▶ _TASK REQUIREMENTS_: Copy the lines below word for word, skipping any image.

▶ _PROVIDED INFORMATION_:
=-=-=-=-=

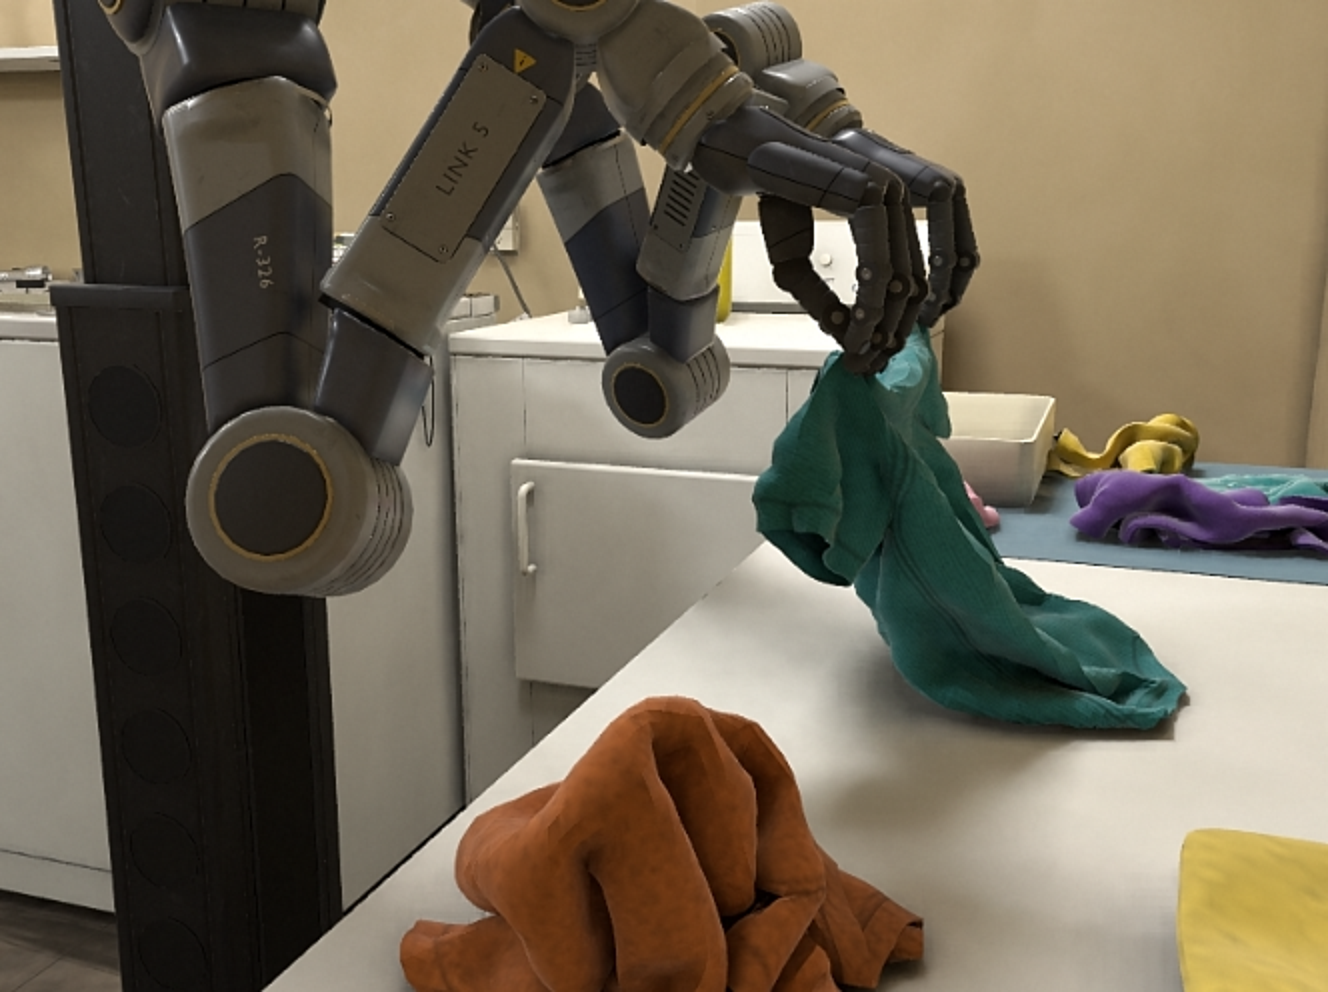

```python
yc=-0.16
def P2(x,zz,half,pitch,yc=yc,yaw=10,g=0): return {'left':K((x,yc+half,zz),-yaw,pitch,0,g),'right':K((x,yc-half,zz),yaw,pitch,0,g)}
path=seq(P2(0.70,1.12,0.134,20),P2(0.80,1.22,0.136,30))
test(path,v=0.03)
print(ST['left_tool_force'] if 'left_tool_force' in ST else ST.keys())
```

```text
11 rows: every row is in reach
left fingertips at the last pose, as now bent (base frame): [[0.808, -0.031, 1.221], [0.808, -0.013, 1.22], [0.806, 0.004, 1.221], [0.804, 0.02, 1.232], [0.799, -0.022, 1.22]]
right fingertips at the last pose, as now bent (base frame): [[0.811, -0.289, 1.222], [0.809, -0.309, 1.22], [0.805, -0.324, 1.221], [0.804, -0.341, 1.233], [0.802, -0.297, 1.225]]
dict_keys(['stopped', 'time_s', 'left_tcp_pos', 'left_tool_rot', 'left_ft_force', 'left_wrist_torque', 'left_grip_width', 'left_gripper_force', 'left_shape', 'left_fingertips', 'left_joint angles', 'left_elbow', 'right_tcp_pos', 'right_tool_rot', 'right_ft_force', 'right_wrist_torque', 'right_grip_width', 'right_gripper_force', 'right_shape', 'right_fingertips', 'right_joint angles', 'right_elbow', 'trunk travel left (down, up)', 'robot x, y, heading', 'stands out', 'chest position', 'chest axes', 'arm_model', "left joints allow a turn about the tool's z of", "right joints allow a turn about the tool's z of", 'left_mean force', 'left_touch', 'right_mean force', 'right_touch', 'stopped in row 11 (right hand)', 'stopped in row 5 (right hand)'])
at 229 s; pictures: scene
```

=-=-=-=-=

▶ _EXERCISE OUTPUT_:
```python
yc=-0.16
def P2(x,zz,half,pitch,yc=yc,yaw=10,g=0): return {'left':K((x,yc+half,zz),-yaw,pitch,0,g),'right':K((x,yc-half,zz),yaw,pitch,0,g)}
path=seq(P2(0.70,1.12,0.134,20),P2(0.80,1.22,0.136,30))
test(path,v=0.03)
print(ST['left_tool_force'] if 'left_tool_force' in ST else ST.keys())
```

```text
11 rows: every row is in reach
left fingertips at the last pose, as now bent (base frame): [[0.808, -0.031, 1.221], [0.808, -0.013, 1.22], [0.806, 0.004, 1.221], [0.804, 0.02, 1.232], [0.799, -0.022, 1.22]]
right fingertips at the last pose, as now bent (base frame): [[0.811, -0.289, 1.222], [0.809, -0.309, 1.22], [0.805, -0.324, 1.221], [0.804, -0.341, 1.233], [0.802, -0.297, 1.225]]
dict_keys(['stopped', 'time_s', 'left_tcp_pos', 'left_tool_rot', 'left_ft_force', 'left_wrist_torque', 'left_grip_width', 'left_gripper_force', 'left_shape', 'left_fingertips', 'left_joint angles', 'left_elbow', 'right_tcp_pos', 'right_tool_rot', 'right_ft_force', 'right_wrist_torque', 'right_grip_width', 'right_gripper_force', 'right_shape', 'right_fingertips', 'right_joint angles', 'right_elbow', 'trunk travel left (down, up)', 'robot x, y, heading', 'stands out', 'chest position', 'chest axes', 'arm_model', "left joints allow a turn about the tool's z of", "right joints allow a turn about the tool's z of", 'left_mean force', 'left_touch', 'right_mean force', 'right_touch', 'stopped in row 11 (right hand)', 'stopped in row 5 (right hand)'])
at 229 s; pictures: scene
```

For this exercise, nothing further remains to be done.